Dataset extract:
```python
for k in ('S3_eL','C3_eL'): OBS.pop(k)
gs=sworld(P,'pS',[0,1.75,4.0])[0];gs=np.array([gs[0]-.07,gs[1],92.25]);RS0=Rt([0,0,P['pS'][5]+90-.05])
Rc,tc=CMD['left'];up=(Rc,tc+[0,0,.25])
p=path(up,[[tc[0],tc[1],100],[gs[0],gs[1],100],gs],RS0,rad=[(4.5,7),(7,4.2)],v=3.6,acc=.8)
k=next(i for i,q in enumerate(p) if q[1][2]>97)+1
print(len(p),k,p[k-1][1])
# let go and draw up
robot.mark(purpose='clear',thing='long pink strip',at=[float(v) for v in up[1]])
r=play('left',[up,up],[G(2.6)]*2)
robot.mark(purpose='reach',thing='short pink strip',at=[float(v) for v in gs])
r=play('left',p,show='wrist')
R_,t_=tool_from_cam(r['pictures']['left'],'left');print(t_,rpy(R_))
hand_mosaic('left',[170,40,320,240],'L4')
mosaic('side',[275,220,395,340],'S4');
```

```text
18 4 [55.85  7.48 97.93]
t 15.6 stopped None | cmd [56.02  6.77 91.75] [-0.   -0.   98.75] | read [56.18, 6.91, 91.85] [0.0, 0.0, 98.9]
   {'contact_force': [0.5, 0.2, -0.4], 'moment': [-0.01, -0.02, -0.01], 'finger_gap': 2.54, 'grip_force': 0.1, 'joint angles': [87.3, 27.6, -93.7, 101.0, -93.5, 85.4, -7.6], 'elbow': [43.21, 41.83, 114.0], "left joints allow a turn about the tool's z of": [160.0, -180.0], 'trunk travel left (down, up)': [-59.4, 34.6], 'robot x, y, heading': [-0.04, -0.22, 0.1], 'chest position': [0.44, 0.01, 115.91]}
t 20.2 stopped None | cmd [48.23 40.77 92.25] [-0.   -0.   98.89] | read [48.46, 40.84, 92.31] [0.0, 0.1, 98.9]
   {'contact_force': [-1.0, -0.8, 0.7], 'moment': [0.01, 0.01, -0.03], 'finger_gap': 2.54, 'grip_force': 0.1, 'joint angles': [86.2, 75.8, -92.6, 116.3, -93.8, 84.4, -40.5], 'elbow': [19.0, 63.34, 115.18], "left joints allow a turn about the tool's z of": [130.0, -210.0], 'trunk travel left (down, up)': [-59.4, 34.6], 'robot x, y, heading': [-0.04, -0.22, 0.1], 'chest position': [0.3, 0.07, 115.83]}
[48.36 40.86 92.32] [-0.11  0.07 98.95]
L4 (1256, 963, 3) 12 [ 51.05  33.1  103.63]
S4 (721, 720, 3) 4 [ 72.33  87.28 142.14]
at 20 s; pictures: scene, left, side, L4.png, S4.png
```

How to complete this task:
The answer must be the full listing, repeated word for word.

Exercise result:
```python
for k in ('S3_eL','C3_eL'): OBS.pop(k)
gs=sworld(P,'pS',[0,1.75,4.0])[0];gs=np.array([gs[0]-.07,gs[1],92.25]);RS0=Rt([0,0,P['pS'][5]+90-.05])
Rc,tc=CMD['left'];up=(Rc,tc+[0,0,.25])
p=path(up,[[tc[0],tc[1],100],[gs[0],gs[1],100],gs],RS0,rad=[(4.5,7),(7,4.2)],v=3.6,acc=.8)
k=next(i for i,q in enumerate(p) if q[1][2]>97)+1
print(len(p),k,p[k-1][1])
# let go and draw up
robot.mark(purpose='clear',thing='long pink strip',at=[float(v) for v in up[1]])
r=play('left',[up,up],[G(2.6)]*2)
robot.mark(purpose='reach',thing='short pink strip',at=[float(v) for v in gs])
r=play('left',p,show='wrist')
R_,t_=tool_from_cam(r['pictures']['left'],'left');print(t_,rpy(R_))
hand_mosaic('left',[170,40,320,240],'L4')
mosaic('side',[275,220,395,340],'S4');
```

```text
18 4 [55.85  7.48 97.93]
t 15.6 stopped None | cmd [56.02  6.77 91.75] [-0.   -0.   98.75] | read [56.18, 6.91, 91.85] [0.0, 0.0, 98.9]
   {'contact_force': [0.5, 0.2, -0.4], 'moment': [-0.01, -0.02, -0.01], 'finger_gap': 2.54, 'grip_force': 0.1, 'joint angles': [87.3, 27.6, -93.7, 101.0, -93.5, 85.4, -7.6], 'elbow': [43.21, 41.83, 114.0], "left joints allow a turn about the tool's z of": [160.0, -180.0], 'trunk travel left (down, up)': [-59.4, 34.6], 'robot x, y, heading': [-0.04, -0.22, 0.1], 'chest position': [0.44, 0.01, 115.91]}
t 20.2 stopped None | cmd [48.23 40.77 92.25] [-0.   -0.   98.89] | read [48.46, 40.84, 92.31] [0.0, 0.1, 98.9]
   {'contact_force': [-1.0, -0.8, 0.7], 'moment': [0.01, 0.01, -0.03], 'finger_gap': 2.54, 'grip_force': 0.1, 'joint angles': [86.2, 75.8, -92.6, 116.3, -93.8, 84.4, -40.5], 'elbow': [19.0, 63.34, 115.18], "left joints allow a turn about the tool's z of": [130.0, -210.0], 'trunk travel left (down, up)': [-59.4, 34.6], 'robot x, y, heading': [-0.04, -0.22, 0.1], 'chest position': [0.3, 0.07, 115.83]}
[48.36 40.86 92.32] [-0.11  0.07 98.95]
L4 (1256, 963, 3) 12 [ 51.05  33.1  103.63]
S4 (721, 720, 3) 4 [ 72.33  87.28 142.14]
at 20 s; pictures: scene, left, side, L4.png, S4.png
```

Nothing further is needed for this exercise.